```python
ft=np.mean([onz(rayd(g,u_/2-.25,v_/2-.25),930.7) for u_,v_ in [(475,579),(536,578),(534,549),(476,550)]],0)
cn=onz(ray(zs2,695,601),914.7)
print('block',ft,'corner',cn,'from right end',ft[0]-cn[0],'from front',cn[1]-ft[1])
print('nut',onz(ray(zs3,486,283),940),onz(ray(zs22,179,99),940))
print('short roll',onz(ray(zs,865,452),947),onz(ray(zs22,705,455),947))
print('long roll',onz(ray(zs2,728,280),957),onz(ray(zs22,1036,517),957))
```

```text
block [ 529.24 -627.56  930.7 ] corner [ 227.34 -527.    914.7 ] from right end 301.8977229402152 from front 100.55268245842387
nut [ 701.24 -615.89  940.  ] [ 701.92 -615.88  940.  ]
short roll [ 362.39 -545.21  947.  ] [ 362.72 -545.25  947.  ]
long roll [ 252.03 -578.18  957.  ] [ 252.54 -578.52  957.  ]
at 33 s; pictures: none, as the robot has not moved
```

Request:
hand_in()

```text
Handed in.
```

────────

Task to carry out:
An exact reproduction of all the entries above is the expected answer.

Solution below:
```python
ft=np.mean([onz(rayd(g,u_/2-.25,v_/2-.25),930.7) for u_,v_ in [(475,579),(536,578),(534,549),(476,550)]],0)
cn=onz(ray(zs2,695,601),914.7)
print('block',ft,'corner',cn,'from right end',ft[0]-cn[0],'from front',cn[1]-ft[1])
print('nut',onz(ray(zs3,486,283),940),onz(ray(zs22,179,99),940))
print('short roll',onz(ray(zs,865,452),947),onz(ray(zs22,705,455),947))
print('long roll',onz(ray(zs2,728,280),957),onz(ray(zs22,1036,517),957))
```

```text
block [ 529.24 -627.56  930.7 ] corner [ 227.34 -527.    914.7 ] from right end 301.8977229402152 from front 100.55268245842387
nut [ 701.24 -615.89  940.  ] [ 701.92 -615.88  940.  ]
short roll [ 362.39 -545.21  947.  ] [ 362.72 -545.25  947.  ]
long roll [ 252.03 -578.18  957.  ] [ 252.54 -578.52  957.  ]
at 33 s; pictures: none, as the robot has not moved
```

Request:
hand_in()

```text
Handed in.
```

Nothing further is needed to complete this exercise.